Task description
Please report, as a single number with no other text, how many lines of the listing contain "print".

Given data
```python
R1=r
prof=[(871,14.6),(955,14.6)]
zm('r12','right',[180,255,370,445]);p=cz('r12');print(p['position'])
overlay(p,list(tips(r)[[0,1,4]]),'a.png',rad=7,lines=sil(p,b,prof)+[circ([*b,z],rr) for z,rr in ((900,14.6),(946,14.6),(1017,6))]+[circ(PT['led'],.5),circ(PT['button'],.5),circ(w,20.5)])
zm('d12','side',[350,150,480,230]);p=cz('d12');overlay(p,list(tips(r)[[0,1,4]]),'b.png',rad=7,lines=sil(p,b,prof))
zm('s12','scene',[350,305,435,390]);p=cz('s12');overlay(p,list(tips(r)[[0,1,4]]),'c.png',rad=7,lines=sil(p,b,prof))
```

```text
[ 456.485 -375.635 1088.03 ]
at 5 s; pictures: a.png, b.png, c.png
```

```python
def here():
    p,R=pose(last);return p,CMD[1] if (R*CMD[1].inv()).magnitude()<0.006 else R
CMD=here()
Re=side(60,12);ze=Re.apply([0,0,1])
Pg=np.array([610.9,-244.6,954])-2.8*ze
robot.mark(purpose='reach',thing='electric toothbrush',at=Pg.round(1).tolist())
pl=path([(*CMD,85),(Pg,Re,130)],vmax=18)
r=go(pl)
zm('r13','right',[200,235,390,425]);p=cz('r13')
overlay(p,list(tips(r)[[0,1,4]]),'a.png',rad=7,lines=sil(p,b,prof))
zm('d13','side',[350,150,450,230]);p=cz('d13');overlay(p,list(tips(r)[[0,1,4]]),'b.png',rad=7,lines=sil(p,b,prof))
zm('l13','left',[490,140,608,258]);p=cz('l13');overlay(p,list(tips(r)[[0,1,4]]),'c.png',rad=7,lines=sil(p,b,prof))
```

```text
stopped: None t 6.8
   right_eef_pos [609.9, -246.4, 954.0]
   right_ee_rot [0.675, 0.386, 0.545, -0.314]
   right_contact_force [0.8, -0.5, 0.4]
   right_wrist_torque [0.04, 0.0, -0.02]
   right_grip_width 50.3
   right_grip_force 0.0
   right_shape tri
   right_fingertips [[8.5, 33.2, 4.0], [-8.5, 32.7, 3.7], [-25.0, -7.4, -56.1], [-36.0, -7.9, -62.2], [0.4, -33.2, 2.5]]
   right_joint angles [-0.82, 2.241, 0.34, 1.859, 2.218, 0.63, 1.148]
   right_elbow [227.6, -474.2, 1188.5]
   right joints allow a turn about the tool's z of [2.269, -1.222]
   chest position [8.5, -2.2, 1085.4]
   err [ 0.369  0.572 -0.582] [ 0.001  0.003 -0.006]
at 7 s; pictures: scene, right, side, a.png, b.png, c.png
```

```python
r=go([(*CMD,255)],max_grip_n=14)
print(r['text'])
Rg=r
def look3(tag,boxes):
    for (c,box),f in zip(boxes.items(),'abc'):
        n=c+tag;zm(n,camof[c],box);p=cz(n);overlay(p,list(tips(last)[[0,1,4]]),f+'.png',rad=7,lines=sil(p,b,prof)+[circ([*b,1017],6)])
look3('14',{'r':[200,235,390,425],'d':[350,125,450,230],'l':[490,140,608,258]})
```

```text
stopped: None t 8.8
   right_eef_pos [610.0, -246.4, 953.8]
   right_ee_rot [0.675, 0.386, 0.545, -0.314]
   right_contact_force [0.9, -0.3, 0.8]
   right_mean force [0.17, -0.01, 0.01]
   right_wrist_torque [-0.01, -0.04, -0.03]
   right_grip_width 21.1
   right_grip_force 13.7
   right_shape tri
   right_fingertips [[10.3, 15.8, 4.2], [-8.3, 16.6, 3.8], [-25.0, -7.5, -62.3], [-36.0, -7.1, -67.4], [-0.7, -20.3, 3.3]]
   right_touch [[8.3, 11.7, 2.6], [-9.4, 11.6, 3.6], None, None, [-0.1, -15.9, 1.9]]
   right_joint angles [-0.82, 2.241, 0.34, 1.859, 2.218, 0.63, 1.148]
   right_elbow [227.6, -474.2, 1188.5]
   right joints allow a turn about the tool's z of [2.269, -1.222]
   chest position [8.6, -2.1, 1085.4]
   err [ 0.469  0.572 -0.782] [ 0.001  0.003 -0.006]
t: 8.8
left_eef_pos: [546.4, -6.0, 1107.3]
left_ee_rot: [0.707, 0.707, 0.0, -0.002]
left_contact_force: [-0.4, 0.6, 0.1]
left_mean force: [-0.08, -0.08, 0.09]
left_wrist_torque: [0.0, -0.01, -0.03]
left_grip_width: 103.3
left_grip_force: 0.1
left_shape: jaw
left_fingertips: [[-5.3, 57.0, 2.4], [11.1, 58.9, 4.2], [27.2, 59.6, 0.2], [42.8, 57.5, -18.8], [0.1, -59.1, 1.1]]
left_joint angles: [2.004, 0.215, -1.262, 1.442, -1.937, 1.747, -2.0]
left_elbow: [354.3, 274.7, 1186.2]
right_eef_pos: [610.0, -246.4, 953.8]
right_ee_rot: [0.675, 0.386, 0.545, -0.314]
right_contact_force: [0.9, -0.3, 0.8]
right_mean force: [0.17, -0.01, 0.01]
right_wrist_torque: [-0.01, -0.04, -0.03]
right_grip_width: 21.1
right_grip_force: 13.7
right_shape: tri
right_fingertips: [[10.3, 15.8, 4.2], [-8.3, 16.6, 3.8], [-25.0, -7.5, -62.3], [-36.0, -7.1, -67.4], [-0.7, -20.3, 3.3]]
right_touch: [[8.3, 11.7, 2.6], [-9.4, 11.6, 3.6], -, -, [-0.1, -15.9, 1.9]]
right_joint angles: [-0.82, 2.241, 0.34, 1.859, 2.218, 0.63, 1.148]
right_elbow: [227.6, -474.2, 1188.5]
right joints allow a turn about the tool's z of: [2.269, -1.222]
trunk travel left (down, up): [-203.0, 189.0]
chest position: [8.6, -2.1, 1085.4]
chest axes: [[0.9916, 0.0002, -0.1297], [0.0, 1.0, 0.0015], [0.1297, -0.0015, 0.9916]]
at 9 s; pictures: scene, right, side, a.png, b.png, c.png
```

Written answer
2